Так за что было ему любить и обер-коменданта Родионова? Тем более, что и в общественной жизни ждать от него можно лишь неприятностей.

Утешали его только две женщины: Марыля и Аленушка.

«Как же я люблю тебя, Марылька!» — говорил он, думая о проказнице Аленке. Супруга и в самом деле была хорошая. Его не огорчало даже то, что растолстела, как сорокаведерная бочка, и потому топала, как лошадь.

Когда-то жили в городе две музыкантши-немки, кудряво-седенькие старухи, по-видимому, сестры близнецы, давали уроки детям шляхты, одна на клавесине, другая на скрипке — у них и выучились музицировать. Правда, отучившись, больше ни одной пьесы не разобрали самостоятельно, но до сих пор ежевечерне, после сытного ужина, шли в музыкальную комнату, супруга садилась у клавесина, он брал свою скрипочку, и музицировали на радость себе и детям полчаса, а то и весь час. Поговаривали даже о приобретении входивших в моду фортепиано, но пока откладывали — дорого.

Там, у немок, они и познакомились, решили было ехать в Петербург продолжить музыкальное учение, но передумали, решили, что лучше — пожениться. Так и поступили и до сих пор не раскаялись.
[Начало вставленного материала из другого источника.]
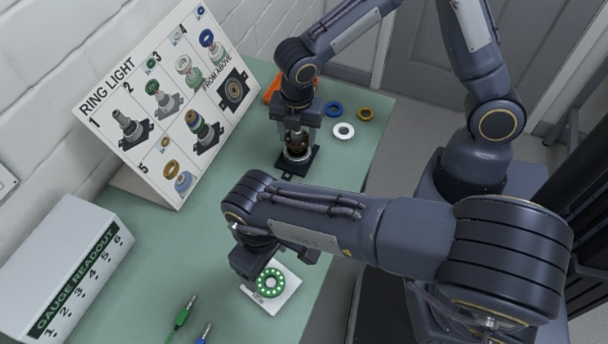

Порой кто-то из наперсниц нашептывал Марыле, что неравнодушен ее супруг к голосистым девкам, однако отвечала она одинаково: «А!» И, взмахнув рукой, уходила и от разговора, и от наперсницы. Понять это можно было разно: и — не верю! и — экая важность! Одно было понятно: портить жизнь ни себе, ни супругу она не станет. Ну а супруг и утром, и вечером целовал ее пухлые пальчики и повторял: «Как же я люблю тебя, Марылька!» — даже если думал в эту минуту о том, что денег в семейном бюджете маловато и хорошо бы сегодняшним вечером подарить Аленке не десять, а, скажем, семь рублей: совсем уж он ее разбаловал.